Queridos hermanos y hermanas:

Ya ayer tuve la alegría de encontrarme con ustedes, y hoy nuestra fiesta es todavía mayor porque nos reunimos de nuevo para celebrar la Eucaristía, en el día del Señor. Ustedes son seminaristas, novicios y novicias, jóvenes en el camino vocacional, provenientes de todas las partes del mundo: ¡representan a la juventud de la Iglesia! Si la Iglesia es la Esposa de Cristo, en cierto sentido ustedes constituyen el momento del noviazgo, la primavera de la vocación, la estación del descubrimiento, de la prueba, de la formación. Y es una etapa muy bonita, en la que se ponen las bases para el futuro. ¡Gracias por haber venido!

Hoy la palabra de Dios nos habla de la misión. ¿De dónde nace la misión? La respuesta es sencilla: nace de una llamada que nos hace el Señor, y quien es llamado por Él lo es para ser enviado. Pero, ¿cuál debe ser el estilo del enviado? ¿Cuáles son los puntos de referencia de la misión cristiana? Las lecturas que hemos escuchado nos sugieren tres: la alegría de la consolación, la cruz y la oración.

El primer elemento: la alegría de la consolación. El profeta Isaías se dirige a un pueblo que ha atravesado el periodo oscuro del exilio, ha sufrido una prueba muy dura; pero ahora, para Jerusalén, ha llegado el tiempo de la consolación; la tristeza y el miedo deben dejar paso a la alegría: «Festejad… gozad… alegraos», dice el Profeta (66,10). Es una gran invitación a la alegría. ¿Por qué? ¿Cuál es el motivo? Porque el Señor hará derivar hacia la santa Ciudad y sus habitantes un «torrente» de consolación, de ternura materna: «Llevarán en brazos a sus criaturas y sobre las rodillas las acariciarán; como a un niño a quien su madre consuela, así os consolaré yo» (v. 12-13). Todo cristiano, sobre todo nosotros, estamos llamados a ser portadores de este mensaje de esperanza que da serenidad y alegría: la consolación de Dios, su ternura para con todos. Pero sólo podremos ser portadores si nosotros experimentamos antes la alegría de ser consolados por Él, de ser amados por Él. Esto es importante para que nuestra misión sea fecunda: sentir la consolación de Dios y transmitirla. La invitación de Isaías ha de resonar en nuestro corazón: «Consolad, consolad a mi pueblo» (40,1), y convertirse en misión. La gente de hoy tiene necesidad ciertamente de palabras, pero sobre todo tiene necesidad de que demos testimonio de la misericordia, la ternura del Señor, que enardece el corazón, despierta la esperanza, atrae hacia el bien. ¡La alegría de llevar la consolación de Dios!
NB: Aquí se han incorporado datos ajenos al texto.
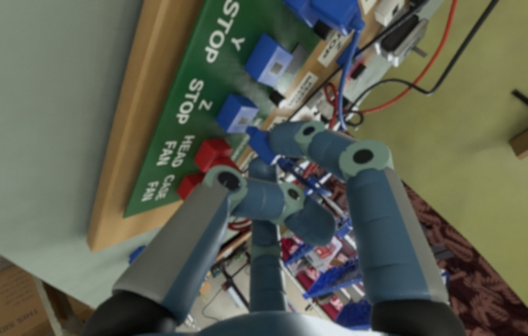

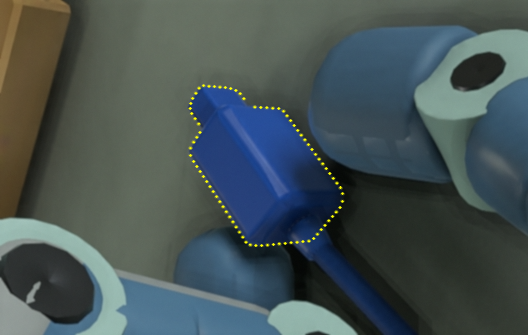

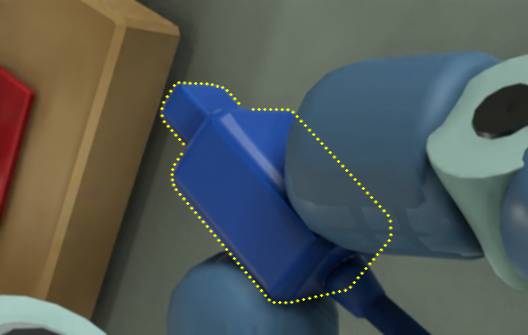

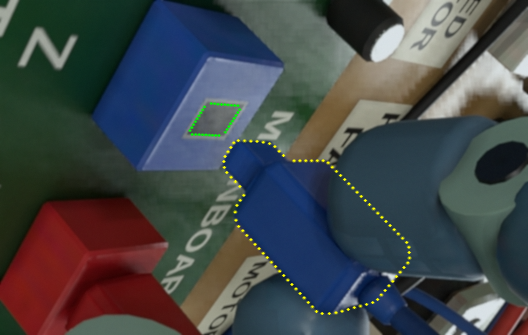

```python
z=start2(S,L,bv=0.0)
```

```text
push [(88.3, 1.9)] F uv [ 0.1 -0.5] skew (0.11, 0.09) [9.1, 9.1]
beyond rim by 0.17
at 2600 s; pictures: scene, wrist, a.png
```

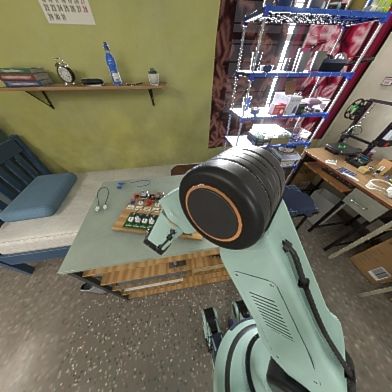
El segundo punto de referencia de la misión es la cruz de Cristo. San Pablo, escribiendo a los Gálatas, dice: «Dios me libre de gloriarme si no es en la cruz de nuestro Señor Jesucristo» (6,14). Y habla de las «marcas», es decir, de las llagas de Cristo Crucificado, como el cuño, la señal distintiva de su existencia de Apóstol del Evangelio. En su ministerio, Pablo ha experimentado el sufrimiento, la debilidad y la derrota, pero también la alegría y la consolación. He aquí el misterio pascual de Jesús: misterio de muerte y resurrección. Y precisamente haberse dejado conformar con la muerte de Jesús ha hecho a San Pablo participar en su resurrección, en su victoria. En la hora de la oscuridad y de la prueba está ya presente y activa el alba de la luz y de la salvación. ¡El misterio pascual es el corazón palpitante de la misión de la Iglesia! Y si permanecemos dentro de este misterio, estamos a salvo tanto de una visión mundana y triunfalista de la misión, como del desánimo que puede nacer ante las pruebas y los fracasos. La fecundidad del anuncio del Evangelio no procede ni del éxito ni del fracaso según los criterios de valoración humana, sino de conformarse con la lógica de la Cruz de Jesús, que es la lógica del salir de sí mismos y darse, la lógica del amor. Es la Cruz –siempre la Cruz con Cristo-, la que garantiza la fecundidad de nuestra misión. Y desde la Cruz, acto supremo de misericordia y de amor, renacemos como «criatura nueva» (Ga 6,15).ù

Finalmente, el tercer elemento: la oración. En el Evangelio hemos escuchado: «Rogad, pues, al dueño de la mies que mande obreros a su mies» (Lc 10,2). Los obreros para la mies no son elegidos mediante campañas publicitarias o llamadas al servicio y a la generosidad, sino que son «elegidos» y «mandados» por Dios. Por eso es importante la oración. La Iglesia, nos ha repetido Benedicto XVI, no es nuestra, sino de Dios; el campo a cultivar es suyo. Así pues, la misión es sobre todo gracia. Y si el apóstol es fruto de la oración, encontrará en ella la luz y la fuerza para su acción. En efecto, nuestra misión pierde su fecundidad, e incluso se apaga, en el mismo momento en que se interrumpe la conexión con la fuente, con el Señor.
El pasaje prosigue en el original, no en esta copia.